Baca juga: Puasa Asyura Hapus Dosa Setahun, Ini Keutamaan 10 Muharram
Padahal, para ulama menjelaskan bahwa hari tersebut juga merupakan waktu yang sangat baik untuk bermunajat kepada Allah SWT, memohon ampunan, keselamatan, keberkahan hidup, serta perlindungan dari berbagai musibah.
Keistimewaan Hari Asyura memiliki dasar yang kuat dalam hadis-hadis Nabi Muhammad SAW. Dalam riwayat Imam Muslim, Rasulullah SAW bersabda:
"Puasa pada hari Asyura, aku berharap kepada Allah agar menghapus dosa setahun yang telah lalu."

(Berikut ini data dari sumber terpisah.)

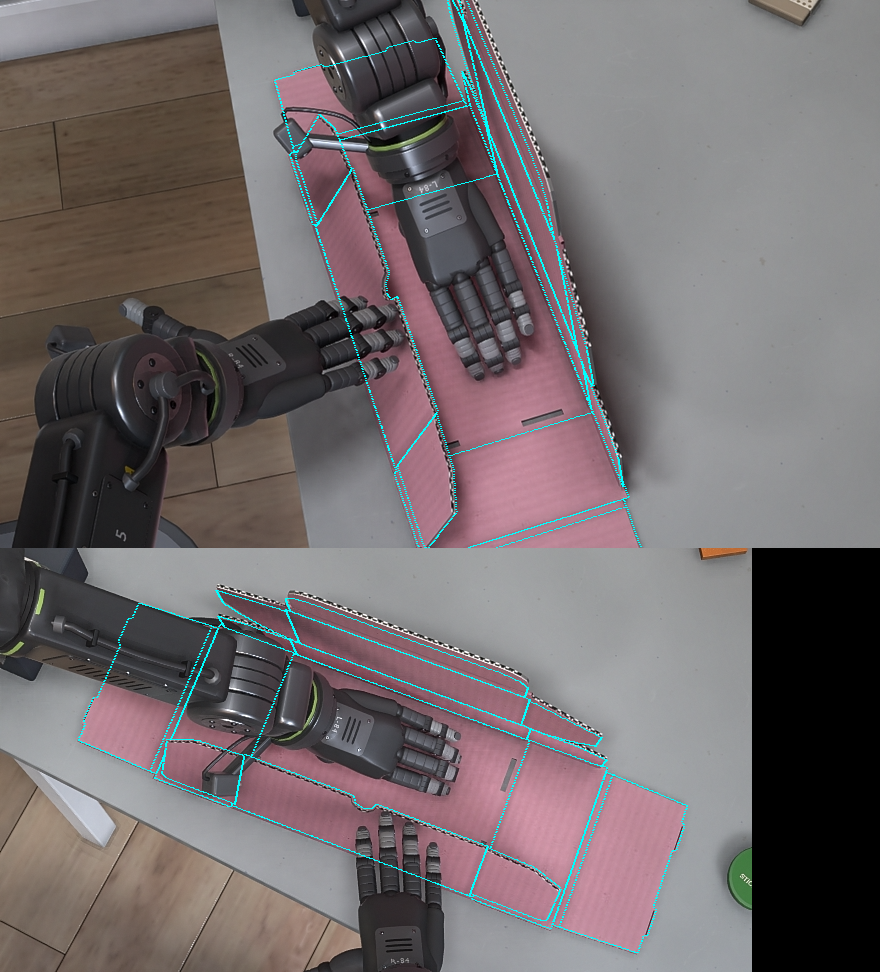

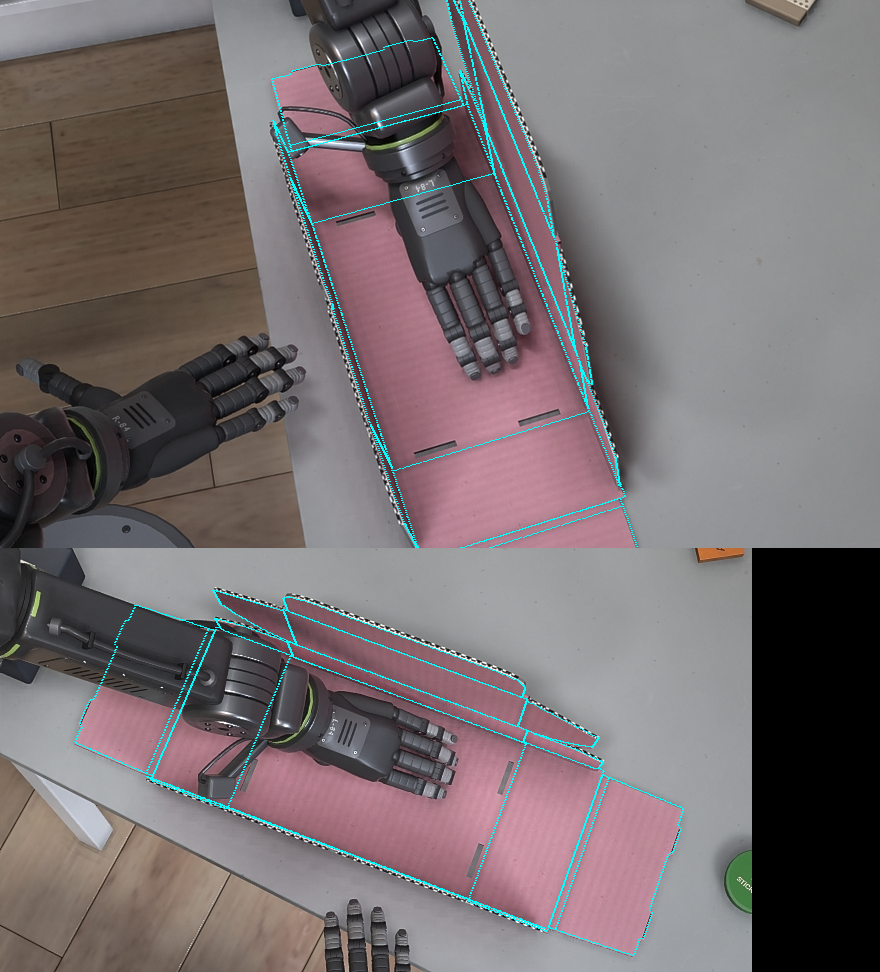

Hadis ini menunjukkan besarnya rahmat Allah SWT yang diberikan kepada hamba-hamba-Nya pada hari tersebut.
Karena itu, selain berpuasa, umat Islam dianjurkan memperbanyak doa dan dzikir sebagai bentuk penghambaan serta rasa syukur kepada Allah.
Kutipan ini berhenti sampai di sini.